After deployment with make deploy-vps, the openclaw user's home looks like:

/home/openclaw/
├── skillful-alhazen/                # Cloned repo (for container builds + schemas)
└── openclaw-docker/                 # Compose project directory
    ├── docker-compose.yml
    ├── Dockerfile
    ├── .env                         # LITELLM_MASTER_KEY, OPENCLAW_GATEWAY_TOKEN
    ├── litellm-config.yaml
    ├── litellm.env                  # Real API key (mode 0600)
    ├── squid.conf
    ├── allowlist.txt
    ├── monitor.sh
    ├── typedb-data/                 # TypeDB persistent storage
    ├── workspace/                   # Agent workspace (CLAUDE.md, identity files)
    ├── openclaw-data/               # Agent config + state
    │   ├── openclaw.json            # Agent config (mode 0600)
    │   ├── mcp.json                 # MCP server connections
    │   ├── tools.yaml               # Shell command allowlist
    │   ├── exec-approvals.json      # Command execution policy
    │   ├── gateway.crt / .key       # Self-signed SSL certificate
    │   ├── credentials/             # Telegram pairing, etc.
    │   └── skills/                  # Copied from repo .claude/skills/
    └── openclaw-ssh/                # Agent SSH keys

Supported LLM Providers

Provider Model Examples Notes
anthropic claude-sonnet-4-6, claude-opus-4-6 Default provider
openai gpt-4o Via LiteLLM translation
ollama qwen2.5:0.5b, llama3, deepseek-r1:8b Local/network Ollama server
openai_compatible Any Custom base URL + API key

Idempotent Re-Deploys

Running deploy.sh against an already-deployed target is safe:

  • The 3-word hostname is read from /etc/openclaw_identity and reused
  • SSH keys are only generated if the local key file doesn't exist
  • Existing secrets (.env) are preserved — master key and gateway token carry forward
  • TypeDB initialization skips if the alhazen_notebook database already exists
  • User creation skips if the openclaw user already exists
  • Containers are stopped, rebuilt, and restarted cleanly

Known Issues and Future Work

Agent Egress Filtering

The agent currently bypasses Squid proxy (see Network Design above).
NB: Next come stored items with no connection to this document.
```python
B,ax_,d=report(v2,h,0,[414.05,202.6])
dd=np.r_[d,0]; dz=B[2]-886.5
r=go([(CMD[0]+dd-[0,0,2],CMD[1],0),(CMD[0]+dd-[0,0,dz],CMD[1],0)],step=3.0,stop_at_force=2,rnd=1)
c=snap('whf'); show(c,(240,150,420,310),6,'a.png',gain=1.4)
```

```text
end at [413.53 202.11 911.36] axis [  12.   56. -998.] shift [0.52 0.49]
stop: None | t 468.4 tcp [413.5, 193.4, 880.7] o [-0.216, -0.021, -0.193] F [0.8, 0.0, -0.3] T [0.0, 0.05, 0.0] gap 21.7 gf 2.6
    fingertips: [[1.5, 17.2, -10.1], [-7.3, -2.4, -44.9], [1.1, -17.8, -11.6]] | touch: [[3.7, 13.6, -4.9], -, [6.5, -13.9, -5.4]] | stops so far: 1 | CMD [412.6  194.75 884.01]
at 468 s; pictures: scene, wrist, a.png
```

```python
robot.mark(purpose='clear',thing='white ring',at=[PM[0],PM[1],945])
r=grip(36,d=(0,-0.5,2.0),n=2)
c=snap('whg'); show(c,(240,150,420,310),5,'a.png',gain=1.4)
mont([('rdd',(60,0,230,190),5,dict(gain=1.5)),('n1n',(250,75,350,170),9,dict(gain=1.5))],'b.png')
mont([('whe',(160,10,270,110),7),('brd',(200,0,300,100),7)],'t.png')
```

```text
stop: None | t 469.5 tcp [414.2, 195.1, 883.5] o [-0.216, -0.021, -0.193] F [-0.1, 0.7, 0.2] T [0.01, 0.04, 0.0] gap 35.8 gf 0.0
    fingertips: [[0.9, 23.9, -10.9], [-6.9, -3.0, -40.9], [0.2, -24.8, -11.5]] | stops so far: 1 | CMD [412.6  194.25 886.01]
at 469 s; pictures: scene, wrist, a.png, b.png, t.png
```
A future fix would use transparent proxy with iptables in the container namespace — redirecting outbound port 443 to Squid's intercept port while exempting internal network traffic. This restores domain-level egress filtering without depending on HTTP_PROXY env vars.

See deploy/README.md for detailed technical notes on the transparent proxy approach.

Upstream SDK Bug

The root cause is that @anthropic-ai/sdk honors HTTP_PROXY but ignores NO_PROXY. Tracked informally; if fixed upstream, the original explicit proxy architecture works as designed.